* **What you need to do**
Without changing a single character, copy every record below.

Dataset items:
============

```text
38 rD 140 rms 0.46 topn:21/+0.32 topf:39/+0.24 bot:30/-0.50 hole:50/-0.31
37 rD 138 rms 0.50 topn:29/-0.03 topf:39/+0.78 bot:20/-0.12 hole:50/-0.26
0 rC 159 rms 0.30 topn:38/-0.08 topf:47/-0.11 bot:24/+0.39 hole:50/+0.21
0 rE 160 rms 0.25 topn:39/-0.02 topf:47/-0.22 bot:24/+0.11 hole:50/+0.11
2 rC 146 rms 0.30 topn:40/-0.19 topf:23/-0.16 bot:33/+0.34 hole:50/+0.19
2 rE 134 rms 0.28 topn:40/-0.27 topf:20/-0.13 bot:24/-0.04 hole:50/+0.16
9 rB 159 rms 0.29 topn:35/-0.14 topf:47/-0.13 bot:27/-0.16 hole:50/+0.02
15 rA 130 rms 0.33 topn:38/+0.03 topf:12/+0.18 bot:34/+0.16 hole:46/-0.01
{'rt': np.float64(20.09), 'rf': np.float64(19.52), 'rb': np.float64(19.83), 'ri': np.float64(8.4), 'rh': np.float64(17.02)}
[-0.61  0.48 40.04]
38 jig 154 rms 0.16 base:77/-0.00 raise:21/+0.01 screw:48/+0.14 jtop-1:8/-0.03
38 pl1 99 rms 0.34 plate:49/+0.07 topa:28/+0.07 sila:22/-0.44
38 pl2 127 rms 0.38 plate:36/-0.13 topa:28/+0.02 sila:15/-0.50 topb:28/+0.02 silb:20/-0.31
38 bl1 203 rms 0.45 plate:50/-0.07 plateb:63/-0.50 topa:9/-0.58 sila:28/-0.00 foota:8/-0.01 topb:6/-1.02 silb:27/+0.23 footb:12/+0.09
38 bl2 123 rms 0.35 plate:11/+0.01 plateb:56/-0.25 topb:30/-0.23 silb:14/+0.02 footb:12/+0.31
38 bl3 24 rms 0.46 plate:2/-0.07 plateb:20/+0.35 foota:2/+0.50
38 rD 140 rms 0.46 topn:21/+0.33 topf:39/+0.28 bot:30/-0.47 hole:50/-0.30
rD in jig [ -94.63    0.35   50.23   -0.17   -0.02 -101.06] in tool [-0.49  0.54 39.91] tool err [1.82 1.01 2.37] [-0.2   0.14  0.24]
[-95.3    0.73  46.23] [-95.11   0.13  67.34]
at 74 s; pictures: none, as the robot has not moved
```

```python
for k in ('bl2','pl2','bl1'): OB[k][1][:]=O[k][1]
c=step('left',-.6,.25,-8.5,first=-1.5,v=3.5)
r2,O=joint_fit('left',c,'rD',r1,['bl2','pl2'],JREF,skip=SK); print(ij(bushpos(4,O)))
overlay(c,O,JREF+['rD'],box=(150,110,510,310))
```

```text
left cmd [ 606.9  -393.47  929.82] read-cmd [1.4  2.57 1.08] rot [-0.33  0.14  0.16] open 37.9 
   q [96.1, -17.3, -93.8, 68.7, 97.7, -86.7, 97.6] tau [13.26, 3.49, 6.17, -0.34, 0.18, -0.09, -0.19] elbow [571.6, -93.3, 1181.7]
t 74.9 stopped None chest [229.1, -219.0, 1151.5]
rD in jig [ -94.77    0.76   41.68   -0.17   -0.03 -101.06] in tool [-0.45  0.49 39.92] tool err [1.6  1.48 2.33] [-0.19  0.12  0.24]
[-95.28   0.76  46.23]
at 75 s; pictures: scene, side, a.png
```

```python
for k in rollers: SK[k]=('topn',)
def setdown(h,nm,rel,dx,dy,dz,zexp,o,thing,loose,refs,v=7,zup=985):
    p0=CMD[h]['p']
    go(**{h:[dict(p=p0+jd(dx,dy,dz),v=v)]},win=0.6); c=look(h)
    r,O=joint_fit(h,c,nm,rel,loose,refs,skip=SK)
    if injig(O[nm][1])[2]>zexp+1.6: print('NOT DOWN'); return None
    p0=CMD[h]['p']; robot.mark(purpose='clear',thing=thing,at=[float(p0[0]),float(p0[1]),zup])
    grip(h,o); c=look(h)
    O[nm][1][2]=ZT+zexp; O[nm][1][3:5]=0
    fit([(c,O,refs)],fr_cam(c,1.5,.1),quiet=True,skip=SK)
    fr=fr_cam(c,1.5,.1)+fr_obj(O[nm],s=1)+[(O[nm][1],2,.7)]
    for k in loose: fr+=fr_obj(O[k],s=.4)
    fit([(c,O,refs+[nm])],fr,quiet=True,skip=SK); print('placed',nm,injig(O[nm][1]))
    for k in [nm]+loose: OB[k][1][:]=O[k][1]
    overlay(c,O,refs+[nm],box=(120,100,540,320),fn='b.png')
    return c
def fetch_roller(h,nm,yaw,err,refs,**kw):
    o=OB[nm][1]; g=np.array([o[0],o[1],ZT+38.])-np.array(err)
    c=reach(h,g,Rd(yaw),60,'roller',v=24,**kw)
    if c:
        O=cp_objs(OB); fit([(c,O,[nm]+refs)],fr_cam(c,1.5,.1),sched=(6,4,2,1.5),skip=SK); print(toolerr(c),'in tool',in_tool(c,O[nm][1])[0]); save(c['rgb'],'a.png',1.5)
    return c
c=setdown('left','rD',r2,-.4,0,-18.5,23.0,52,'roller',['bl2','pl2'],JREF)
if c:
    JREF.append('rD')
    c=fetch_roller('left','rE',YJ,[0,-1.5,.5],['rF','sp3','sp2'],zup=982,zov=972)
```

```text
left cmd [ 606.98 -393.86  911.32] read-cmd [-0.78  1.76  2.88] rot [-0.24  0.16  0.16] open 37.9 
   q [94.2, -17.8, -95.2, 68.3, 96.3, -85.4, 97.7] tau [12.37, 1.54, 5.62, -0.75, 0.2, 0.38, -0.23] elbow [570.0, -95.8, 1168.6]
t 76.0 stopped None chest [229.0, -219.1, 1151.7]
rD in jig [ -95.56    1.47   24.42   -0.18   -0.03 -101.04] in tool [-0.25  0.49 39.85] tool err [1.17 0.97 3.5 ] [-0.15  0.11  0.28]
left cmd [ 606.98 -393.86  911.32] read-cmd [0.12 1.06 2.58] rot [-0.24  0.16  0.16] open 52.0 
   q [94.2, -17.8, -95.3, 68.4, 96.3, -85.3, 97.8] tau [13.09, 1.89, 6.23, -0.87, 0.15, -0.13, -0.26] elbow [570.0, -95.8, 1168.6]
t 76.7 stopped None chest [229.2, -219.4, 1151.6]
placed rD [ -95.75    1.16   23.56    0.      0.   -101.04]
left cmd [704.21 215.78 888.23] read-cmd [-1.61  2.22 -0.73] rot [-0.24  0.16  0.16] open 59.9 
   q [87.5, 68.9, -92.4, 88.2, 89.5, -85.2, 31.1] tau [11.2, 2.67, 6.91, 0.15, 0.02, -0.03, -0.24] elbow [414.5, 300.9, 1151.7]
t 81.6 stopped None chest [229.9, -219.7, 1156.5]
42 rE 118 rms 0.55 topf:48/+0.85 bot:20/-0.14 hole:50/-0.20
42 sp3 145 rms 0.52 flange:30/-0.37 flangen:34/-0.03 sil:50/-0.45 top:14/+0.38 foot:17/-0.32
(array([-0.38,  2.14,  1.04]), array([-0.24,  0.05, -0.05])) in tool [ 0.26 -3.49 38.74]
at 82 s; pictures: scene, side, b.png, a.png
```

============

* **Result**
```text
38 rD 140 rms 0.46 topn:21/+0.32 topf:39/+0.24 bot:30/-0.50 hole:50/-0.31
37 rD 138 rms 0.50 topn:29/-0.03 topf:39/+0.78 bot:20/-0.12 hole:50/-0.26
0 rC 159 rms 0.30 topn:38/-0.08 topf:47/-0.11 bot:24/+0.39 hole:50/+0.21
0 rE 160 rms 0.25 topn:39/-0.02 topf:47/-0.22 bot:24/+0.11 hole:50/+0.11
2 rC 146 rms 0.30 topn:40/-0.19 topf:23/-0.16 bot:33/+0.34 hole:50/+0.19
2 rE 134 rms 0.28 topn:40/-0.27 topf:20/-0.13 bot:24/-0.04 hole:50/+0.16
9 rB 159 rms 0.29 topn:35/-0.14 topf:47/-0.13 bot:27/-0.16 hole:50/+0.02
15 rA 130 rms 0.33 topn:38/+0.03 topf:12/+0.18 bot:34/+0.16 hole:46/-0.01
{'rt': np.float64(20.09), 'rf': np.float64(19.52), 'rb': np.float64(19.83), 'ri': np.float64(8.4), 'rh': np.float64(17.02)}
[-0.61  0.48 40.04]
38 jig 154 rms 0.16 base:77/-0.00 raise:21/+0.01 screw:48/+0.14 jtop-1:8/-0.03
38 pl1 99 rms 0.34 plate:49/+0.07 topa:28/+0.07 sila:22/-0.44
38 pl2 127 rms 0.38 plate:36/-0.13 topa:28/+0.02 sila:15/-0.50 topb:28/+0.02 silb:20/-0.31
38 bl1 203 rms 0.45 plate:50/-0.07 plateb:63/-0.50 topa:9/-0.58 sila:28/-0.00 foota:8/-0.01 topb:6/-1.02 silb:27/+0.23 footb:12/+0.09
38 bl2 123 rms 0.35 plate:11/+0.01 plateb:56/-0.25 topb:30/-0.23 silb:14/+0.02 footb:12/+0.31
38 bl3 24 rms 0.46 plate:2/-0.07 plateb:20/+0.35 foota:2/+0.50
38 rD 140 rms 0.46 topn:21/+0.33 topf:39/+0.28 bot:30/-0.47 hole:50/-0.30
rD in jig [ -94.63    0.35   50.23   -0.17   -0.02 -101.06] in tool [-0.49  0.54 39.91] tool err [1.82 1.01 2.37] [-0.2   0.14  0.24]
[-95.3    0.73  46.23] [-95.11   0.13  67.34]
at 74 s; pictures: none, as the robot has not moved
```

```python
for k in ('bl2','pl2','bl1'): OB[k][1][:]=O[k][1]
c=step('left',-.6,.25,-8.5,first=-1.5,v=3.5)
r2,O=joint_fit('left',c,'rD',r1,['bl2','pl2'],JREF,skip=SK); print(ij(bushpos(4,O)))
overlay(c,O,JREF+['rD'],box=(150,110,510,310))
```

```text
left cmd [ 606.9  -393.47  929.82] read-cmd [1.4  2.57 1.08] rot [-0.33  0.14  0.16] open 37.9 
   q [96.1, -17.3, -93.8, 68.7, 97.7, -86.7, 97.6] tau [13.26, 3.49, 6.17, -0.34, 0.18, -0.09, -0.19] elbow [571.6, -93.3, 1181.7]
t 74.9 stopped None chest [229.1, -219.0, 1151.5]
rD in jig [ -94.77    0.76   41.68   -0.17   -0.03 -101.06] in tool [-0.45  0.49 39.92] tool err [1.6  1.48 2.33] [-0.19  0.12  0.24]
[-95.28   0.76  46.23]
at 75 s; pictures: scene, side, a.png
```

```python
for k in rollers: SK[k]=('topn',)
def setdown(h,nm,rel,dx,dy,dz,zexp,o,thing,loose,refs,v=7,zup=985):
    p0=CMD[h]['p']
    go(**{h:[dict(p=p0+jd(dx,dy,dz),v=v)]},win=0.6); c=look(h)
    r,O=joint_fit(h,c,nm,rel,loose,refs,skip=SK)
    if injig(O[nm][1])[2]>zexp+1.6: print('NOT DOWN'); return None
    p0=CMD[h]['p']; robot.mark(purpose='clear',thing=thing,at=[float(p0[0]),float(p0[1]),zup])
    grip(h,o); c=look(h)
    O[nm][1][2]=ZT+zexp; O[nm][1][3:5]=0
    fit([(c,O,refs)],fr_cam(c,1.5,.1),quiet=True,skip=SK)
    fr=fr_cam(c,1.5,.1)+fr_obj(O[nm],s=1)+[(O[nm][1],2,.7)]
    for k in loose: fr+=fr_obj(O[k],s=.4)
    fit([(c,O,refs+[nm])],fr,quiet=True,skip=SK); print('placed',nm,injig(O[nm][1]))
    for k in [nm]+loose: OB[k][1][:]=O[k][1]
    overlay(c,O,refs+[nm],box=(120,100,540,320),fn='b.png')
    return c
def fetch_roller(h,nm,yaw,err,refs,**kw):
    o=OB[nm][1]; g=np.array([o[0],o[1],ZT+38.])-np.array(err)
    c=reach(h,g,Rd(yaw),60,'roller',v=24,**kw)
    if c:
        O=cp_objs(OB); fit([(c,O,[nm]+refs)],fr_cam(c,1.5,.1),sched=(6,4,2,1.5),skip=SK); print(toolerr(c),'in tool',in_tool(c,O[nm][1])[0]); save(c['rgb'],'a.png',1.5)
    return c
c=setdown('left','rD',r2,-.4,0,-18.5,23.0,52,'roller',['bl2','pl2'],JREF)
if c:
    JREF.append('rD')
    c=fetch_roller('left','rE',YJ,[0,-1.5,.5],['rF','sp3','sp2'],zup=982,zov=972)
```

```text
left cmd [ 606.98 -393.86  911.32] read-cmd [-0.78  1.76  2.88] rot [-0.24  0.16  0.16] open 37.9 
   q [94.2, -17.8, -95.2, 68.3, 96.3, -85.4, 97.7] tau [12.37, 1.54, 5.62, -0.75, 0.2, 0.38, -0.23] elbow [570.0, -95.8, 1168.6]
t 76.0 stopped None chest [229.0, -219.1, 1151.7]
rD in jig [ -95.56    1.47   24.42   -0.18   -0.03 -101.04] in tool [-0.25  0.49 39.85] tool err [1.17 0.97 3.5 ] [-0.15  0.11  0.28]
left cmd [ 606.98 -393.86  911.32] read-cmd [0.12 1.06 2.58] rot [-0.24  0.16  0.16] open 52.0 
   q [94.2, -17.8, -95.3, 68.4, 96.3, -85.3, 97.8] tau [13.09, 1.89, 6.23, -0.87, 0.15, -0.13, -0.26] elbow [570.0, -95.8, 1168.6]
t 76.7 stopped None chest [229.2, -219.4, 1151.6]
placed rD [ -95.75    1.16   23.56    0.      0.   -101.04]
left cmd [704.21 215.78 888.23] read-cmd [-1.61  2.22 -0.73] rot [-0.24  0.16  0.16] open 59.9 
   q [87.5, 68.9, -92.4, 88.2, 89.5, -85.2, 31.1] tau [11.2, 2.67, 6.91, 0.15, 0.02, -0.03, -0.24] elbow [414.5, 300.9, 1151.7]
t 81.6 stopped None chest [229.9, -219.7, 1156.5]
42 rE 118 rms 0.55 topf:48/+0.85 bot:20/-0.14 hole:50/-0.20
42 sp3 145 rms 0.52 flange:30/-0.37 flangen:34/-0.03 sil:50/-0.45 top:14/+0.38 foot:17/-0.32
(array([-0.38,  2.14,  1.04]), array([-0.24,  0.05, -0.05])) in tool [ 0.26 -3.49 38.74]
at 82 s; pictures: scene, side, b.png, a.png
```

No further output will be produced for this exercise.